Les dépendants des militaires et les membres de la communauté civile du quartier Mambango, en ville de Beni, ont pris part à un échange patriotique axé sur le vivre-ensemble et la cohabitation pacifique. Cette activité s’est tenue le samedi 7 février 2026 à la Salle des Jeunes, située dans la cellule Ituli.

Organisée dans un contexte marqué par une insécurité persistante, la rencontre a permis aux participants d’échanger sur la responsabilité collective dans la recherche de la paix.
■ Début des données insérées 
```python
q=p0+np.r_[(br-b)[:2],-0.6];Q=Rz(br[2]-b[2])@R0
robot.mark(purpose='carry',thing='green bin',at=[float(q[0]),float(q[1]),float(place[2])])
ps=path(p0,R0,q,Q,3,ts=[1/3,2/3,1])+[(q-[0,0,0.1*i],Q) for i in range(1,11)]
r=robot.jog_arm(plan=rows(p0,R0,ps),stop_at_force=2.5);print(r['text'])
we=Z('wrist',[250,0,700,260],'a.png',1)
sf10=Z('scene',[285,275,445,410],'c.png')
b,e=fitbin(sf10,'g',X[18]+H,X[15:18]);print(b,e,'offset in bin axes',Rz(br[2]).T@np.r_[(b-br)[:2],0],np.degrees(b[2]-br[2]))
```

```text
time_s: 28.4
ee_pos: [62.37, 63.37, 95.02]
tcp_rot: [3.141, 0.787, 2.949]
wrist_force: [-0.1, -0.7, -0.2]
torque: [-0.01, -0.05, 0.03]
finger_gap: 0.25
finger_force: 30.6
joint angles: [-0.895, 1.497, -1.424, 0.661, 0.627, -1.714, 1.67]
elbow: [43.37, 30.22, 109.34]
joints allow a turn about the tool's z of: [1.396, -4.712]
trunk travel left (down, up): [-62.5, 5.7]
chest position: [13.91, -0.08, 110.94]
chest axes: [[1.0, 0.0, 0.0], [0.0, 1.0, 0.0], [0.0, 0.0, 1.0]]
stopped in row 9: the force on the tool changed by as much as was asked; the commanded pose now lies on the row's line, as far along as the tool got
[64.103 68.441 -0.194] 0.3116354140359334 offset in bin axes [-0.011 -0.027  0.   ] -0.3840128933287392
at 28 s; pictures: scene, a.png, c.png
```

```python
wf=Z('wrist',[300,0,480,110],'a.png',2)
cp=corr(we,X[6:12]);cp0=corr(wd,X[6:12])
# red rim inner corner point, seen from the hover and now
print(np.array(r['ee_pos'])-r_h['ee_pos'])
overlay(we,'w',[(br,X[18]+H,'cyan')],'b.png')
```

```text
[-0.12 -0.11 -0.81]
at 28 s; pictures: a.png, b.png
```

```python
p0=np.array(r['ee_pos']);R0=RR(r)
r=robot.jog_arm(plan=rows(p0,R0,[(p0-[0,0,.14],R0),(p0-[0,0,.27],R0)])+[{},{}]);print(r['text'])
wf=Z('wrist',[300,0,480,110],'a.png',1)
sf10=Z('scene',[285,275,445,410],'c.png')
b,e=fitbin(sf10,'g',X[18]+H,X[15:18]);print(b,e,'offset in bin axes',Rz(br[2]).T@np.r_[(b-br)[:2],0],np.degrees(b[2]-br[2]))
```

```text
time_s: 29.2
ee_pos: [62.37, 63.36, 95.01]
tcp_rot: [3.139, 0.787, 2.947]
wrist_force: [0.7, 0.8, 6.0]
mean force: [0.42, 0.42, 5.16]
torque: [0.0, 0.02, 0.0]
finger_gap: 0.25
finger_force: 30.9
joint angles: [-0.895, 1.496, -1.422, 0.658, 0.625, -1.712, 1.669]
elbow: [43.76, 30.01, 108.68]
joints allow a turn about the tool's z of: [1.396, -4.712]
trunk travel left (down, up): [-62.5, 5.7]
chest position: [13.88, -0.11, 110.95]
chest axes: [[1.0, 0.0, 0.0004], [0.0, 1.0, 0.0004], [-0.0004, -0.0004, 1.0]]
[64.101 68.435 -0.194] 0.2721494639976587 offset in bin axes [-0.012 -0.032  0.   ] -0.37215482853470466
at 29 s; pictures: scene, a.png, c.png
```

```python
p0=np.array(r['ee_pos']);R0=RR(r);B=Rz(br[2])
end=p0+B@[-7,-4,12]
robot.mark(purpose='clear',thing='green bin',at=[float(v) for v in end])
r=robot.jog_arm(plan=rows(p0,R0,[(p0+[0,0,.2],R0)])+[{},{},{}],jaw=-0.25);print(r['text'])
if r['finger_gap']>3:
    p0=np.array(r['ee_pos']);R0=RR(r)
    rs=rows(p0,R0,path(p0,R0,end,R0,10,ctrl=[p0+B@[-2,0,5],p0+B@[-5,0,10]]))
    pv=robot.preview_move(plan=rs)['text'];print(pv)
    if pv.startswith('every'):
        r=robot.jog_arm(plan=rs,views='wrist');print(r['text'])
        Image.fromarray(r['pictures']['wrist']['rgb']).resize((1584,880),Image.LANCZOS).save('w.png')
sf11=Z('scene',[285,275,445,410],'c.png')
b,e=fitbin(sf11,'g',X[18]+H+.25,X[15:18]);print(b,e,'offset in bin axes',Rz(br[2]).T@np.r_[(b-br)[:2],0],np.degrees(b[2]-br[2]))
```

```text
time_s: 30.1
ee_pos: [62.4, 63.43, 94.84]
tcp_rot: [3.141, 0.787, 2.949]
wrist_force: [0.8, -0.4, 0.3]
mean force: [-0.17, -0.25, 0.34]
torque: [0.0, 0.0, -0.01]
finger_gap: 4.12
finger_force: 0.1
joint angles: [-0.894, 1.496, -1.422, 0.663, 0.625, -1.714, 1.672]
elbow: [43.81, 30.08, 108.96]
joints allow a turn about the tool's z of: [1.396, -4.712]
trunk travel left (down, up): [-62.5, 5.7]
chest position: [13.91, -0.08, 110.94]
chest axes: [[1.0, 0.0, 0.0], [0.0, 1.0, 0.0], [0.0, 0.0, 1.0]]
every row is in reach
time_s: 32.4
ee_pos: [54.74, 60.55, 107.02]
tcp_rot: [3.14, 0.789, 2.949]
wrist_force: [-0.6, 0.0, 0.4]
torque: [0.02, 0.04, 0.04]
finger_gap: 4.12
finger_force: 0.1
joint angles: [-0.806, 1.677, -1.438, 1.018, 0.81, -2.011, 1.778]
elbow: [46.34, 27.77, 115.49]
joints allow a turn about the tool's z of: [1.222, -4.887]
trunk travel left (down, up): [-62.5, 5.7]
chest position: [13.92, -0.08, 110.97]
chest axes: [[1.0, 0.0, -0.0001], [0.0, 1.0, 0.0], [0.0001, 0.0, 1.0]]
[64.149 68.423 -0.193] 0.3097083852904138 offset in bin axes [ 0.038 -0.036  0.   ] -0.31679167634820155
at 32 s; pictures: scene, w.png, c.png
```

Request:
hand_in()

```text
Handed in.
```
Les discussions ont mis en lumière la nécessité de renforcer la confiance entre les familles militaires et la population civile, souvent affectée par des soupçons et des accusations mutuelles.

Au terme des assises, plusieurs recommandations ont été formulées dans le but de renforcer la cohésion sociale et de promouvoir une cohabitation pacifique afin de lutter contre l’insécurité dans cette partie de la ville de Beni.

Selon Serge Liwela, coordonnateur de l’Association des enfants des soldats au front pour la paix (ASESOFP ASBL), cette rencontre marque une étape importante.

« Dans le quartier Mambango, l’insécurité existe depuis longtemps et des militaires ou leurs dépendants sont parfois accusés, à tort ou à raison, d’héberger des malfrats. Cela ne favorise pas la quiétude entre civils et familles militaires. Aujourd’hui, nous avons trouvé un terrain d’entente : les civils pourront se rendre dans les familles militaires sans crainte, et ces dernières seront également accueillies au sein des entités civiles. Nous pensons que c’est un mariage bien conclu et que la paix va commencer à s’installer grâce à cette cohabitation », a-t-il déclaré.

Cette activité a été facilitée par l’organisation Ubuntu Panafrica, en collaboration avec les autorités locales du quartier Mambango.